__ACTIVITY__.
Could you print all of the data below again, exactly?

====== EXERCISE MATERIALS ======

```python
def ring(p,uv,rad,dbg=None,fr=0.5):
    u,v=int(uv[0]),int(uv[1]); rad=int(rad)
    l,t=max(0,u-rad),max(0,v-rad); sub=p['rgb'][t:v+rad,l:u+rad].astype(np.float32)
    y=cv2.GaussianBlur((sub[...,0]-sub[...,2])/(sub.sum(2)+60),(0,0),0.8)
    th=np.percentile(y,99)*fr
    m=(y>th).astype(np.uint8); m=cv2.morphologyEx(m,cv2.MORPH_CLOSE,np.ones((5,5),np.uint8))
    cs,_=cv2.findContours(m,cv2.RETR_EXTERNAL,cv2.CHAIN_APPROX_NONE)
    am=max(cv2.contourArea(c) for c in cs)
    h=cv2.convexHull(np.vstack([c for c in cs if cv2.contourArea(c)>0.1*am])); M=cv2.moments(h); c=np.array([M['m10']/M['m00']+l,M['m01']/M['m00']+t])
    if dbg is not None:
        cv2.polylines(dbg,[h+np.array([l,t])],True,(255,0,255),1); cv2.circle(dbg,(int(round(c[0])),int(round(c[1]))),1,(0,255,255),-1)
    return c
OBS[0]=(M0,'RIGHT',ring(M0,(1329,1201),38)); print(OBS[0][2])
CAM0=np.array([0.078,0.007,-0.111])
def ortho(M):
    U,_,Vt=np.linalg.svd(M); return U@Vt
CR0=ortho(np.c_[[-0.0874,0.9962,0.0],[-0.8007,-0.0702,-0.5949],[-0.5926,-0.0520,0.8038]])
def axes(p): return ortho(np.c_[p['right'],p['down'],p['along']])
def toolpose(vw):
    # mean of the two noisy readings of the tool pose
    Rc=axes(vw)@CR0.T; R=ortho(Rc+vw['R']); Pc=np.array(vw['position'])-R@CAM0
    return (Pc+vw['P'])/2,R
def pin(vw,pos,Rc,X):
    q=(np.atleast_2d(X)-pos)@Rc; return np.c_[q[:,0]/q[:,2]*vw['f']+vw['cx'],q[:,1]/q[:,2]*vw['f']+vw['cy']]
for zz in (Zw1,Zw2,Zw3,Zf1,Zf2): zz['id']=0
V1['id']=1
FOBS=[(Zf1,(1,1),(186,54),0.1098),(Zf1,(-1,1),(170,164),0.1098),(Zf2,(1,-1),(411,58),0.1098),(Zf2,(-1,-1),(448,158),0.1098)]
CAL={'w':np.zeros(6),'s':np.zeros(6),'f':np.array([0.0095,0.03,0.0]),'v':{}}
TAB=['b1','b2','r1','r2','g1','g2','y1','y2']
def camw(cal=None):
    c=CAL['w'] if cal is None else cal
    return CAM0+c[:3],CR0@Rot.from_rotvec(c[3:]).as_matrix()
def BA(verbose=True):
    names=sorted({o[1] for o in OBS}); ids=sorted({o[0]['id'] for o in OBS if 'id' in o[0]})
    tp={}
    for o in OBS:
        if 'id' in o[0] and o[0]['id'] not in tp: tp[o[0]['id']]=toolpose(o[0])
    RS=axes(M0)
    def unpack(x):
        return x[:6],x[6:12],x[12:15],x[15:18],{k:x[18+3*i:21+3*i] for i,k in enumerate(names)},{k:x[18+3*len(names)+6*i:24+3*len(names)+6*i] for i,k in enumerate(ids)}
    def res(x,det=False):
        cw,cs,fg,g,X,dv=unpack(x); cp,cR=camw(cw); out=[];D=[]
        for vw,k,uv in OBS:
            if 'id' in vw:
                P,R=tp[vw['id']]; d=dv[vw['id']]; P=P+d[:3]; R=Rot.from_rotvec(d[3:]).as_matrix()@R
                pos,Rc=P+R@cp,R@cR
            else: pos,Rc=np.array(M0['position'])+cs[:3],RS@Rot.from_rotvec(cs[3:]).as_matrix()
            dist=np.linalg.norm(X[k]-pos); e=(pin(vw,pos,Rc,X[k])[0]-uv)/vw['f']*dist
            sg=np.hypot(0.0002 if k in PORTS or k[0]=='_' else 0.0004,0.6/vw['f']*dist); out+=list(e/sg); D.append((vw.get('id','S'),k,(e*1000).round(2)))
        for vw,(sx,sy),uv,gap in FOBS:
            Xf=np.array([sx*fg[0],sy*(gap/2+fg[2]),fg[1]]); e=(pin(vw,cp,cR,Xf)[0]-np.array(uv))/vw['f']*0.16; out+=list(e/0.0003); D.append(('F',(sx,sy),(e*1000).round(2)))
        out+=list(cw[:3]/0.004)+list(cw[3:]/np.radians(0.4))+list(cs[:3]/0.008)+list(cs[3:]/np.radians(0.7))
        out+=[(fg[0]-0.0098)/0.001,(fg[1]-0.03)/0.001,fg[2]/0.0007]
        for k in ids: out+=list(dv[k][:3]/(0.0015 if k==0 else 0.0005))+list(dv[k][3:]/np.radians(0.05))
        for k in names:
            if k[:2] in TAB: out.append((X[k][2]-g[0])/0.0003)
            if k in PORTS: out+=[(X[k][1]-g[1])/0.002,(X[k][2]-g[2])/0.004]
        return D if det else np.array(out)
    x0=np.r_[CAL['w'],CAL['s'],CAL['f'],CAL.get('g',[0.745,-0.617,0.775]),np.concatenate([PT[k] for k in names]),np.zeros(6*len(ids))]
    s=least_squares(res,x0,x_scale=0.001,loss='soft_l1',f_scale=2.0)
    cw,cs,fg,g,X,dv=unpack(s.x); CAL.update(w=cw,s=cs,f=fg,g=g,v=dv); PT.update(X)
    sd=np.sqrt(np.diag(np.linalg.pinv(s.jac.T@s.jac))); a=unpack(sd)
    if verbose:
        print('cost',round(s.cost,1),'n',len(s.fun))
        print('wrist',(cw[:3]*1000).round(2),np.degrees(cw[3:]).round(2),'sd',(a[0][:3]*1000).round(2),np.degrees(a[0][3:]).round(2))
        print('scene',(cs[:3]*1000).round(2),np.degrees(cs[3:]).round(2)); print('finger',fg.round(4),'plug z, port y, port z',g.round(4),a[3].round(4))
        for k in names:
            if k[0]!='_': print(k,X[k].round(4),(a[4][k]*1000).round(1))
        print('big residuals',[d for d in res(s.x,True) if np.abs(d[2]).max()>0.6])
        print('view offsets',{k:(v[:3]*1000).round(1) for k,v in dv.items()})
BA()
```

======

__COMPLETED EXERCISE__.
```python
def ring(p,uv,rad,dbg=None,fr=0.5):
    u,v=int(uv[0]),int(uv[1]); rad=int(rad)
    l,t=max(0,u-rad),max(0,v-rad); sub=p['rgb'][t:v+rad,l:u+rad].astype(np.float32)
    y=cv2.GaussianBlur((sub[...,0]-sub[...,2])/(sub.sum(2)+60),(0,0),0.8)
    th=np.percentile(y,99)*fr
    m=(y>th).astype(np.uint8); m=cv2.morphologyEx(m,cv2.MORPH_CLOSE,np.ones((5,5),np.uint8))
    cs,_=cv2.findContours(m,cv2.RETR_EXTERNAL,cv2.CHAIN_APPROX_NONE)
    am=max(cv2.contourArea(c) for c in cs)
    h=cv2.convexHull(np.vstack([c for c in cs if cv2.contourArea(c)>0.1*am])); M=cv2.moments(h); c=np.array([M['m10']/M['m00']+l,M['m01']/M['m00']+t])
    if dbg is not None:
        cv2.polylines(dbg,[h+np.array([l,t])],True,(255,0,255),1); cv2.circle(dbg,(int(round(c[0])),int(round(c[1]))),1,(0,255,255),-1)
    return c
OBS[0]=(M0,'RIGHT',ring(M0,(1329,1201),38)); print(OBS[0][2])
CAM0=np.array([0.078,0.007,-0.111])
def ortho(M):
    U,_,Vt=np.linalg.svd(M); return U@Vt
CR0=ortho(np.c_[[-0.0874,0.9962,0.0],[-0.8007,-0.0702,-0.5949],[-0.5926,-0.0520,0.8038]])
def axes(p): return ortho(np.c_[p['right'],p['down'],p['along']])
def toolpose(vw):
    # mean of the two noisy readings of the tool pose
    Rc=axes(vw)@CR0.T; R=ortho(Rc+vw['R']); Pc=np.array(vw['position'])-R@CAM0
    return (Pc+vw['P'])/2,R
def pin(vw,pos,Rc,X):
    q=(np.atleast_2d(X)-pos)@Rc; return np.c_[q[:,0]/q[:,2]*vw['f']+vw['cx'],q[:,1]/q[:,2]*vw['f']+vw['cy']]
for zz in (Zw1,Zw2,Zw3,Zf1,Zf2): zz['id']=0
V1['id']=1
FOBS=[(Zf1,(1,1),(186,54),0.1098),(Zf1,(-1,1),(170,164),0.1098),(Zf2,(1,-1),(411,58),0.1098),(Zf2,(-1,-1),(448,158),0.1098)]
CAL={'w':np.zeros(6),'s':np.zeros(6),'f':np.array([0.0095,0.03,0.0]),'v':{}}
TAB=['b1','b2','r1','r2','g1','g2','y1','y2']
def camw(cal=None):
    c=CAL['w'] if cal is None else cal
    return CAM0+c[:3],CR0@Rot.from_rotvec(c[3:]).as_matrix()
def BA(verbose=True):
    names=sorted({o[1] for o in OBS}); ids=sorted({o[0]['id'] for o in OBS if 'id' in o[0]})
    tp={}
    for o in OBS:
        if 'id' in o[0] and o[0]['id'] not in tp: tp[o[0]['id']]=toolpose(o[0])
    RS=axes(M0)
    def unpack(x):
        return x[:6],x[6:12],x[12:15],x[15:18],{k:x[18+3*i:21+3*i] for i,k in enumerate(names)},{k:x[18+3*len(names)+6*i:24+3*len(names)+6*i] for i,k in enumerate(ids)}
    def res(x,det=False):
        cw,cs,fg,g,X,dv=unpack(x); cp,cR=camw(cw); out=[];D=[]
        for vw,k,uv in OBS:
            if 'id' in vw:
                P,R=tp[vw['id']]; d=dv[vw['id']]; P=P+d[:3]; R=Rot.from_rotvec(d[3:]).as_matrix()@R
                pos,Rc=P+R@cp,R@cR
            else: pos,Rc=np.array(M0['position'])+cs[:3],RS@Rot.from_rotvec(cs[3:]).as_matrix()
            dist=np.linalg.norm(X[k]-pos); e=(pin(vw,pos,Rc,X[k])[0]-uv)/vw['f']*dist
            sg=np.hypot(0.0002 if k in PORTS or k[0]=='_' else 0.0004,0.6/vw['f']*dist); out+=list(e/sg); D.append((vw.get('id','S'),k,(e*1000).round(2)))
        for vw,(sx,sy),uv,gap in FOBS:
            Xf=np.array([sx*fg[0],sy*(gap/2+fg[2]),fg[1]]); e=(pin(vw,cp,cR,Xf)[0]-np.array(uv))/vw['f']*0.16; out+=list(e/0.0003); D.append(('F',(sx,sy),(e*1000).round(2)))
        out+=list(cw[:3]/0.004)+list(cw[3:]/np.radians(0.4))+list(cs[:3]/0.008)+list(cs[3:]/np.radians(0.7))
        out+=[(fg[0]-0.0098)/0.001,(fg[1]-0.03)/0.001,fg[2]/0.0007]
        for k in ids: out+=list(dv[k][:3]/(0.0015 if k==0 else 0.0005))+list(dv[k][3:]/np.radians(0.05))
        for k in names:
            if k[:2] in TAB: out.append((X[k][2]-g[0])/0.0003)
            if k in PORTS: out+=[(X[k][1]-g[1])/0.002,(X[k][2]-g[2])/0.004]
        return D if det else np.array(out)
    x0=np.r_[CAL['w'],CAL['s'],CAL['f'],CAL.get('g',[0.745,-0.617,0.775]),np.concatenate([PT[k] for k in names]),np.zeros(6*len(ids))]
    s=least_squares(res,x0,x_scale=0.001,loss='soft_l1',f_scale=2.0)
    cw,cs,fg,g,X,dv=unpack(s.x); CAL.update(w=cw,s=cs,f=fg,g=g,v=dv); PT.update(X)
    sd=np.sqrt(np.diag(np.linalg.pinv(s.jac.T@s.jac))); a=unpack(sd)
    if verbose:
        print('cost',round(s.cost,1),'n',len(s.fun))
        print('wrist',(cw[:3]*1000).round(2),np.degrees(cw[3:]).round(2),'sd',(a[0][:3]*1000).round(2),np.degrees(a[0][3:]).round(2))
        print('scene',(cs[:3]*1000).round(2),np.degrees(cs[3:]).round(2)); print('finger',fg.round(4),'plug z, port y, port z',g.round(4),a[3].round(4))
        for k in names:
            if k[0]!='_': print(k,X[k].round(4),(a[4][k]*1000).round(1))
        print('big residuals',[d for d in res(s.x,True) if np.abs(d[2]).max()>0.6])
        print('view offsets',{k:(v[:3]*1000).round(1) for k,v in dv.items()})
BA()
```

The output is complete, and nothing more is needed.